Title : The Way Into Love

Main Cast
Lee Haechan / Donghyuck
Mark Lee

Other Cast
Na Jaemin
Lee Jeno, etc

Genre
School Life
Romance
Drama

Disclaimer : Terinspirasi dari novel yang judulnya "The Way Into Love". Tapi keseluruhan cerita ini murni pemikiran aku sendiri.

Summary : Haechan tidak pernah tahu bahwa kesalahan yang dilakukannya dua tahun lalu akan membuat Mark membenci dirinya sedalam ini. Haechan kemudian berusaha untuk menebus kesalahannya pada Mark dengan kembali ke Korea, namun hasilnya tidak seperti yang Haechan harapkan. Mark malah semakin membencinya bahkan sampai menghindarinya.

Note : Italic = Flashback

THIS IS MARK X HAECHAN FANFICTION

DO NOT LIKE DO NOT READ

.

.

.

.

HAPPY READING~~

.

.

.

.

"Serius tidak mau ke kantin?" Tanya Jaemin untuk memastikan sekali lagi.

Haechan mengangguk mantap, "Iya, tadikan aku tidak fokus saat pelajaran dan aku diberi tugas oleh Shim seonsaengnim untuk menyelesaikan latihan ini."

Jaemin menepuk pundak Haechan memberinya semangat, "Baiklah, aku ke kantin dulu ya."

Haechan melambaikan tangannya pada Jaemin kemudian kembali fokus pada soal-soal latihan dari Shim Changmin seonsaengnim yang diberikan padanya. Haechan menggaruk kepalanya yang tidak gatal, jujur saja dia tidak begitu ahli dalam pelajaran science dan sekarang dia diberikan tugas untuk mengerjakan dua puluh lima soal yang berada di bukunya. Sudah satu minggu dia berada di sekolah ini dan itu artinya dia sudah dua kali pertemuan dengan Shim seonsaengnim untuk pelajaran ini, namun tetap saja dia tidak mengerti apa-apa.

"Rumusnya saja aku tidak mengerti, bagaimana mau mengerjakan soalnya?" Gumam Haechan sambil menutup buku science nya dengan kesal.

Haechan mengeluarkan ponsel dari saku celananya dan memilih untuk bermain game saja.
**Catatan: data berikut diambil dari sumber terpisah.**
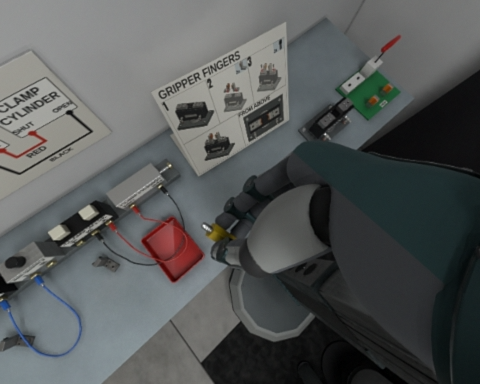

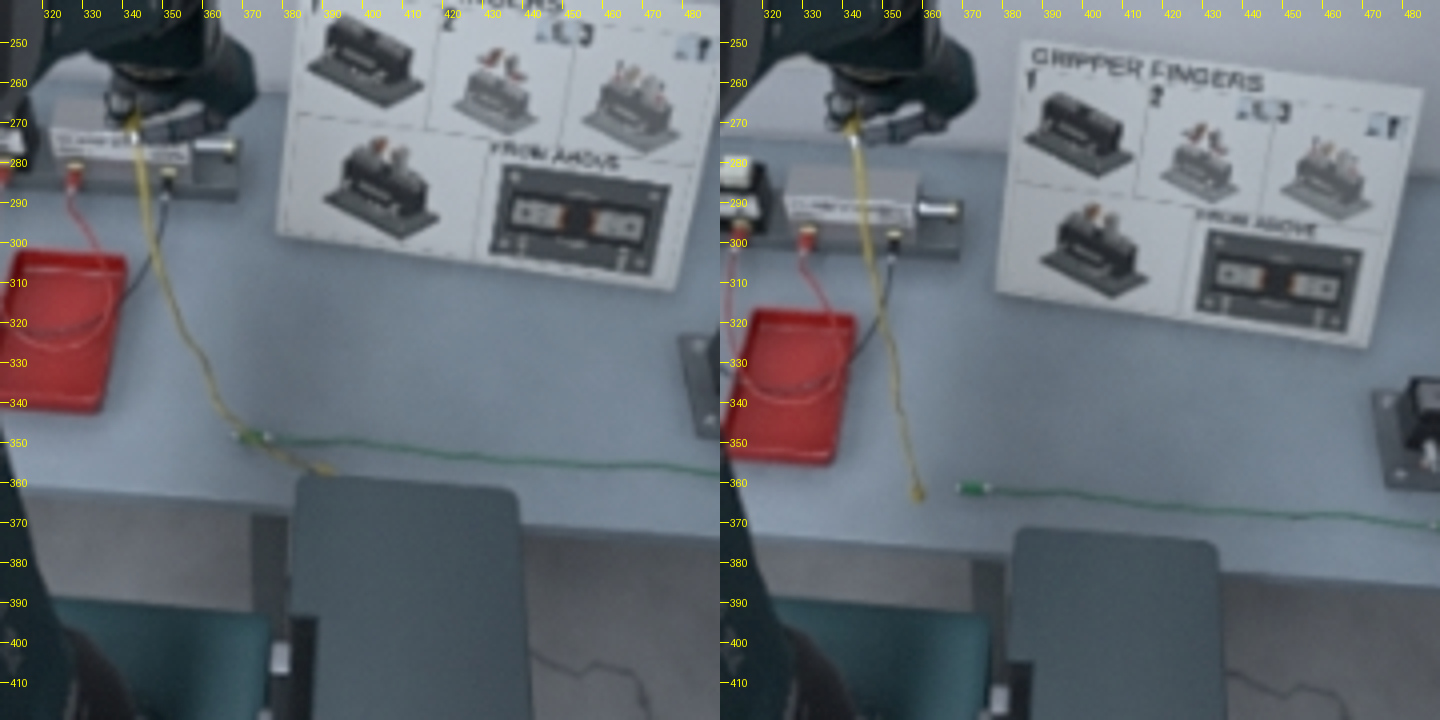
Toh, dia tidak mengerti juga mau mengerjakan apa dan dia juga malas ke kantin untuk menyusul Jaemin, jadi dia memutuskan untuk menghabiskan waktunya dengan main game di kelas saja.

BRUKK

Haechan terperanjat kaget dengan tumpukkan buku yang ditumpukkan begitu saja diatas mejanya, ia mengangkat kepalanya dan menemukan Chanhee sedang berdiri dengan senyum manisnya.

"Ini apa?" Tanya Haechan bingung.

"Buku tugas Matematika teman-teman sekelas."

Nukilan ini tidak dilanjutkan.